BitTorrent's Bram Cohen had long maintained he did not create his P2P multiplexing system will ill intent, though in the interest of maintaining his business and against his own earlier claims of non-feasibility, he agreed to implement a rights control system for BitTorrent. Since YouTube is not nearly as technologically complex, it will be difficult for Google to argue that a similarly agreeable rights management system isn't feasible.



Even if Viacom's case against Google ends in settlement -- which at this early stage appears impossible -- its outcome is likely to set both legal and technological precedent that other players in the digital space may find themselves forced to follow. More importantly, it could change the chemistry of video sharing services everywhere, even before the case reaches a conclusion.

How so? To protect themselves from a similar legal assault, competitive services may choose to adopt more restrictive uploading policies, and start policing their uploads more carefully. The task of policing every upload personally, to ensure that it doesn't include material that appears to belong to someone else by law, would be unfathomable for most companies. But a technological means to prevent somebody's second-hand copy of some sitcom recorded on tape from being replicated throughout the Web, is even more out of reach.

Inevitably, there will be smaller players in the video sharing business who will today be reconsidering whether their current business model -- if there is one -- is worth the risk.

But the impact goes further: To whom does "second-hand" video belong? Certainly, the grainy reproductions of stuff taped from broadcast TV, though digital in its delivery, shouldn't really count as "high resolution." The US Supreme Court has upheld individuals' rights to tape video and audio over the public airwaves, and has unofficially permitted those rights to pertain to cable and satellite services as well, so far as those tapes aren't redistributed to any broad extent.

Giving a copy of a tape of last week's Battlestar Galactica could legally be frowned upon, if there weren't millions of individuals already doing it. Sharing over the Internet would qualify as distribution en masse. But if you were to try to write a law to regulate it, where would you begin? Why would one million people making one copy each be legal, and one person making one million copies not be?

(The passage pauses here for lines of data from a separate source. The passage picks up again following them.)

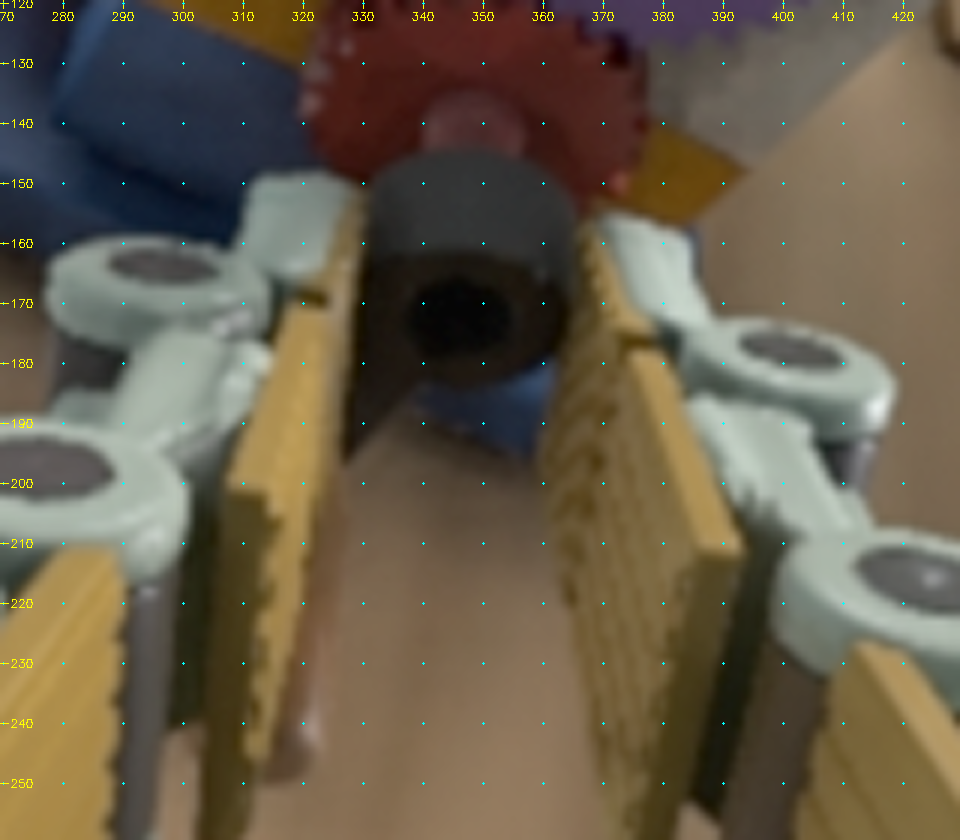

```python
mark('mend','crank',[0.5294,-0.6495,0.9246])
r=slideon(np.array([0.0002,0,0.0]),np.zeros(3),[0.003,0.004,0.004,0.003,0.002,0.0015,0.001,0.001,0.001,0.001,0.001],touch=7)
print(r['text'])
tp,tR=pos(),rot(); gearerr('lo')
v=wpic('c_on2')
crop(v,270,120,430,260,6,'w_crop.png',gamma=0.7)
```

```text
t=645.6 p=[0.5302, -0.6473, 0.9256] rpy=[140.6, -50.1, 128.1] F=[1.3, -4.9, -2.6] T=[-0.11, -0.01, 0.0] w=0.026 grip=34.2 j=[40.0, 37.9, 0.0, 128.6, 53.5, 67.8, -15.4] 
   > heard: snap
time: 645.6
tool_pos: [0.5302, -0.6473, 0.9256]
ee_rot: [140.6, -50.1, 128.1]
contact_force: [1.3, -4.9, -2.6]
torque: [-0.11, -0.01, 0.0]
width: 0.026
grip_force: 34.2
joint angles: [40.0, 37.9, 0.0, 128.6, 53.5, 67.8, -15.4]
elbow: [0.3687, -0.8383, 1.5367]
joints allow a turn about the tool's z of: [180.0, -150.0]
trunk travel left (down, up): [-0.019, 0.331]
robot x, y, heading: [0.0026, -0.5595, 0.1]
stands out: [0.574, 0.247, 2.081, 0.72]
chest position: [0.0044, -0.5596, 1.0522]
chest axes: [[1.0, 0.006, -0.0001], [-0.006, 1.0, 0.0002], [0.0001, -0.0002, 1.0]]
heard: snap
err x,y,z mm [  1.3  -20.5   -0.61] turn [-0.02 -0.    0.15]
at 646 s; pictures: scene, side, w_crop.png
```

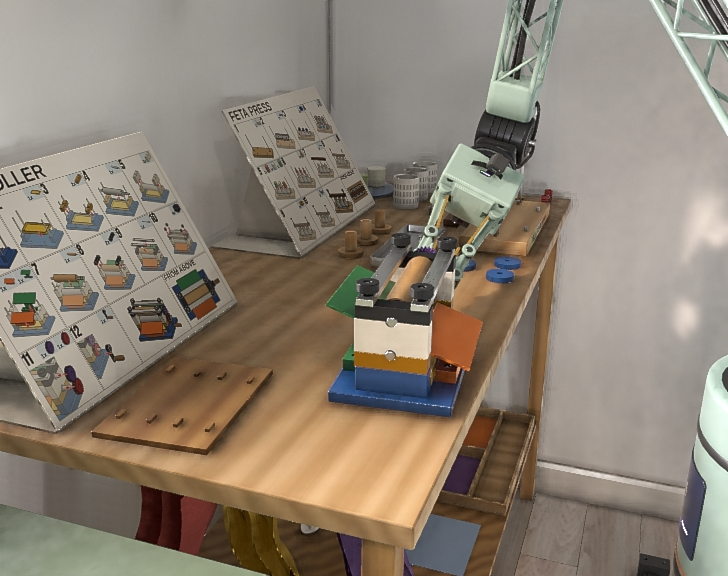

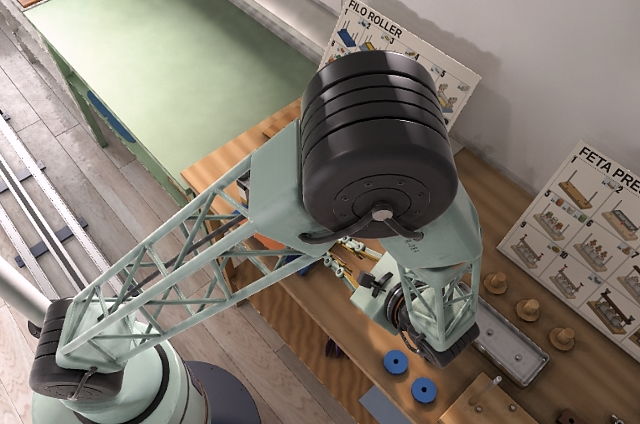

The legal quandary does not stop there. Up to now, P2P services have been able to defend themselves to a limited extent on the theory that they have no centralized repository of files, and thus no responsibility for the content that flows through them. If the new version of the Boucher Bill is passed, conceivably, P2P services would be protected by law from copyright infringement claims on the theory that they weren't expressly created for that purpose. The exception would be when services advertise themselves to their users for their infringement abilities, as was the situation in MGM v. Grokster.

If Viacom's goals with its YouTube lawsuit are reached, the only type of video sharing service of which you'd ever want to be the proprietor, is one that has no centralized repository of files - a P2P service, assuming Boucher passes. Otherwise, the only legal protection you might have as a proprietor against multi-billion dollar lawsuits from the content industry is one of two possibilities:

1) you implement a highly restrictive DRM scheme to protect content available for download, which is something extremely few users say they actually want or would accept, and which could go against the whole purpose of the video sharing business model; 2) you try to use the Boucher argument as a defense: that you didn't create your sharing system to explicitly thwart copyright. And that will be extremely hard to prove not just for psychological reasons, but for technical ones as well: You would not have created your sharing system in the first place; if it's like YouTube, it uses the Web, which pre-existed before you came along.